Secondary structure: forms when the weakly charged nitrogen and oxygen atoms interact with the weakly formed hydrogen atoms to form hydrogen bonds. Can form two shapes a-helix or b-pleated sheets. A-helix forms when when hydrogen bonds form between every 4th peptide bond, b-pleated sheet forms when two parts of the polypeptide chain are parallel to each other.
Tertiary structure: further conformational change of the secondary structure lead to additional bonds forming between the R groups. The additional bonds are: hydrogen, disulphide (only for cysteine) , ionic and weak hydrophobic interactions.
Quaternary structure: exists in proteins that have more than one polypeptide chain working together as a functional macromolecule. Each polypeptide chain in the quaternary structure is referred to as a subunit of the protein.
Globular protein: are compact, roughly spherical in shape and soluble in water, non-polar hydrophobic R groups are orientated towards the centre of the protein, their polar hydrophilic R group orientate themselves on the outside of the protein, some are conjugated proteins that contain a prosthetic group.
Examples of globular proteins: haemoglobin (4 polypeptide chains, with a prosthetic haem group, held by disulphide bonds, changes in the arrangement of the R group can result in properties changes- this causes sickle cell anaemia.), enzymes ( biological catalysts, catalyse- converts hydrogen peroxide to water and oxygen, amylase- hydrolyses starch into simple sugars.) insulin (control of blood glucose concentration, two polypeptide chains, three disulphide bridges)
Fibrous proteins: long stands of polypeptide chains that have cross-linkages, insoluble (due to hydrophobic R groups), limited number of amino acids, due to repeated structure they are very strong which makes them suitable for structural roles.

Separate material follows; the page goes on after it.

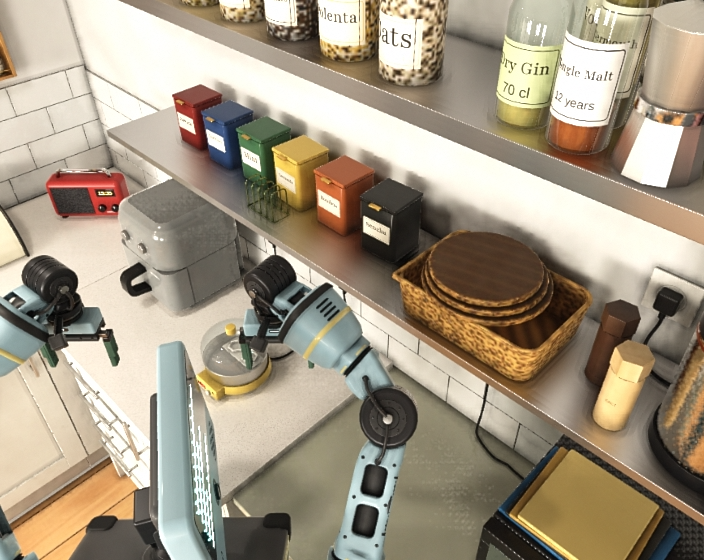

Example of fibrous proteins: Keratin (makes up hair, nails, horns and feathers), elastin (found in connective tissues, tendons, skin and bone), collagen (component of connective tissue, tendons, bones and cartilage, 3 polypeptide chains)

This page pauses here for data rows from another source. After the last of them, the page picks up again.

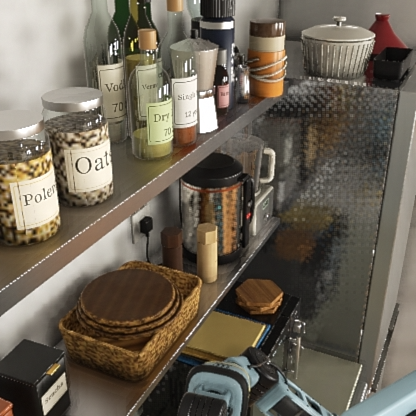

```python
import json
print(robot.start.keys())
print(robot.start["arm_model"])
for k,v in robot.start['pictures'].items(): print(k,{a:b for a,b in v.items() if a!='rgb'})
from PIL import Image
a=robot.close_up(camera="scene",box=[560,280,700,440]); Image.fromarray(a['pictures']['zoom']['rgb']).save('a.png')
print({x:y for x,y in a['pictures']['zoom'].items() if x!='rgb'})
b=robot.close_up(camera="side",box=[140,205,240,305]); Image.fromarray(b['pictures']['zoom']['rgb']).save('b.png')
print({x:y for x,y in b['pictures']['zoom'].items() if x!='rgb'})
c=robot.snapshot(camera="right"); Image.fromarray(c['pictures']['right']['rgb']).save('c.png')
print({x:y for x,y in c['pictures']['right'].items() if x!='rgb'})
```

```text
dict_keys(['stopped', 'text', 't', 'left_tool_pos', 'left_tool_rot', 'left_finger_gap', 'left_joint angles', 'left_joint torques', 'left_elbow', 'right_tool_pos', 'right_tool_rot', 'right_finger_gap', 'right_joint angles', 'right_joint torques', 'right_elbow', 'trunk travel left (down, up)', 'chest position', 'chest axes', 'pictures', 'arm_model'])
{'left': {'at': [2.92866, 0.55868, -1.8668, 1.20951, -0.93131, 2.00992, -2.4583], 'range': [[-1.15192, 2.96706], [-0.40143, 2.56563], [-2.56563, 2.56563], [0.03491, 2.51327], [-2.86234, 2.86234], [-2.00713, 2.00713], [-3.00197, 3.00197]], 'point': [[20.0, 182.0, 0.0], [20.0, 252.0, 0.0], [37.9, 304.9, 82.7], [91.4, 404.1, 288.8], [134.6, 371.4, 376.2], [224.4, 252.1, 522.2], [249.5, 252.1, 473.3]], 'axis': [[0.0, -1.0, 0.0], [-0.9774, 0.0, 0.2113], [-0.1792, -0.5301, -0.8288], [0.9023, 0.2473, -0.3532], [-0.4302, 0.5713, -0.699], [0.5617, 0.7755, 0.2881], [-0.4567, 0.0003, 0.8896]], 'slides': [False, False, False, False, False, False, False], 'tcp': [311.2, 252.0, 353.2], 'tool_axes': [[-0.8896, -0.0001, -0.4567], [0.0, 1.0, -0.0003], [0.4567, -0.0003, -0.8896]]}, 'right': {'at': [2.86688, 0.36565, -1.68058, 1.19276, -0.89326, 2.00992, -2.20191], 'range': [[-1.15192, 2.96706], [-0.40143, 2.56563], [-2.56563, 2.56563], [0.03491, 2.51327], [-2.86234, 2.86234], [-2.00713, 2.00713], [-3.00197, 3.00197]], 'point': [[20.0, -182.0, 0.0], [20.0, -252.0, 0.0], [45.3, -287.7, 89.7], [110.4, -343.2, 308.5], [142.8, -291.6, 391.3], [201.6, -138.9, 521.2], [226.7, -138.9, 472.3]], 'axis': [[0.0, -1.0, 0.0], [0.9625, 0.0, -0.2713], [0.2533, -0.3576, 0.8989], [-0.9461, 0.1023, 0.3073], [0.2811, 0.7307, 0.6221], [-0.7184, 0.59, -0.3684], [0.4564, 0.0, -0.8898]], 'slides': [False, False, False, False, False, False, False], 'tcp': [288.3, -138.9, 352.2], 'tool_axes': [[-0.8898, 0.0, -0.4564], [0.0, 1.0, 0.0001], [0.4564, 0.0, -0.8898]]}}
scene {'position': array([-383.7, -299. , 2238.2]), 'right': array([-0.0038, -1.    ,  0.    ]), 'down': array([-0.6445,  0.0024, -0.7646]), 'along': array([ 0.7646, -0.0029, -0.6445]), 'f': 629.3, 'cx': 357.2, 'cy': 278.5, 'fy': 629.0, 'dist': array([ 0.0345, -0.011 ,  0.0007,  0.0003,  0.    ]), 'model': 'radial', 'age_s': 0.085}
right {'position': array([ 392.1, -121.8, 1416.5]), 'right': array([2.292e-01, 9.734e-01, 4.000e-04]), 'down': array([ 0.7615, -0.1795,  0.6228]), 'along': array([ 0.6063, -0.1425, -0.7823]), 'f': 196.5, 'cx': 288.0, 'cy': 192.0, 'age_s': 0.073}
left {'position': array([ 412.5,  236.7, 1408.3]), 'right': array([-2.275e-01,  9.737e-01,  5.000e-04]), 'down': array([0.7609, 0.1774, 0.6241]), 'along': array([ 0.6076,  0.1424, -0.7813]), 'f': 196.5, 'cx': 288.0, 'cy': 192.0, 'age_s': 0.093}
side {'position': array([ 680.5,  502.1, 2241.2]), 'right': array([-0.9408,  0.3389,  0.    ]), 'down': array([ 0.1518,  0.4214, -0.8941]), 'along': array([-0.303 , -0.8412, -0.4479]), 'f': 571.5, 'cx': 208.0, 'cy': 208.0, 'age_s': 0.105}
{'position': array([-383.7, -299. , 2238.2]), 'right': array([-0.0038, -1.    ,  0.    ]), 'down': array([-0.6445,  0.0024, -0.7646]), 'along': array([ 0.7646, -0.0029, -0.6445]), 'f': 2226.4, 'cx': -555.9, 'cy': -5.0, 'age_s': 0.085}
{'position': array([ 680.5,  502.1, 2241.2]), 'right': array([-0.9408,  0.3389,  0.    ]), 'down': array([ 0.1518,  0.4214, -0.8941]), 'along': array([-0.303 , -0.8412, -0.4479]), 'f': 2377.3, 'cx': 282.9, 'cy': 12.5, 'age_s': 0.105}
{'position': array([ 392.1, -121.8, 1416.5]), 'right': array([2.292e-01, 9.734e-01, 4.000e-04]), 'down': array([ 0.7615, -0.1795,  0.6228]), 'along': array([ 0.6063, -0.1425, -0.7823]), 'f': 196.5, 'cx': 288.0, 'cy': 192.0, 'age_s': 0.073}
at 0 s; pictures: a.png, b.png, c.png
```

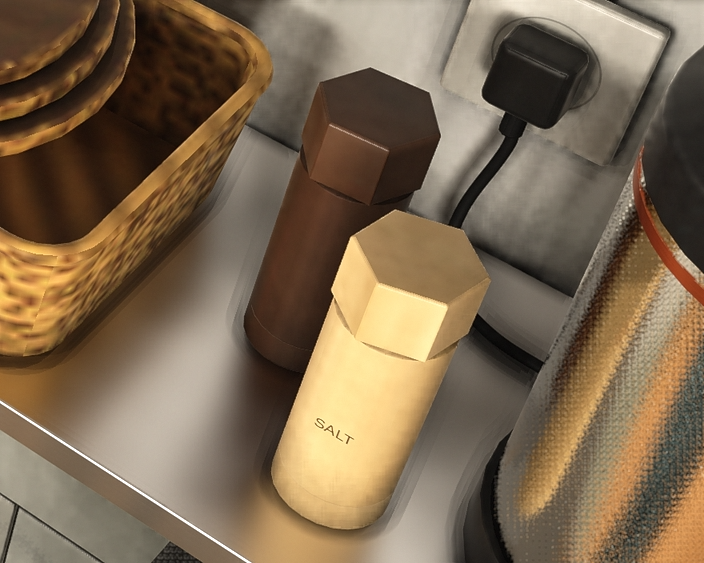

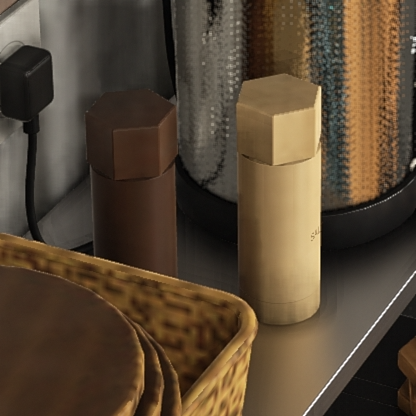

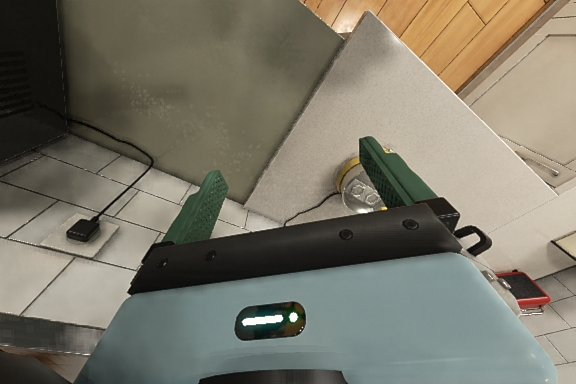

inorganic ions: CATIONS Hydrogen (control pH, lots of H+ lower the pH, few H+ higher the pH), calcium ions (regulate the transmission of electrical impulses, can also stimulate muscle contract, is also essential in the formation of blood clots), iron II ( binds to oxygen in the haemoglobin, similar to myoglobin is muscles), iron III ( in respiration the iron ion switches between iron 3 to iron 2 to allow electrons to be accepted and donated.)
Inorganic ions: CATIONS Sodium (required for co-transport of glucose and amino acids across plasma membranes, also transmission of nerve impulses), potassium (nerve transmission for repolarisation, reabsorption of water in the kidneys and the opening of the stomata), ammonium (forms in the deamination of proteins in the liver and kidneys)
inorganic ions: ANIONS: nitrate (present in the soil, source of nitrogen for protein synthesis, required for growth and repair of plants), hydrogen carbonate (work alongside hydrogen ions in the transport of CO2 in the blood), Chloride ions (transport of CO2 in the blood, helps to maintain pH), phosphate (attach to molecules to form phosphate groups), hydroxide ions (bonding between biochemical molecules, electronegative charge of the oxygen allows for the formation of hydrogen bonds)
Tests for proteins: biuret solution, contains an alkali and copper sulphate, the copper sulphate reacts in the presence of peptide bonds, add sodium hydroxide to ensure the solution is alkaline, then add the biuret solution. If proteins are present the sample will turn blue/ lilac.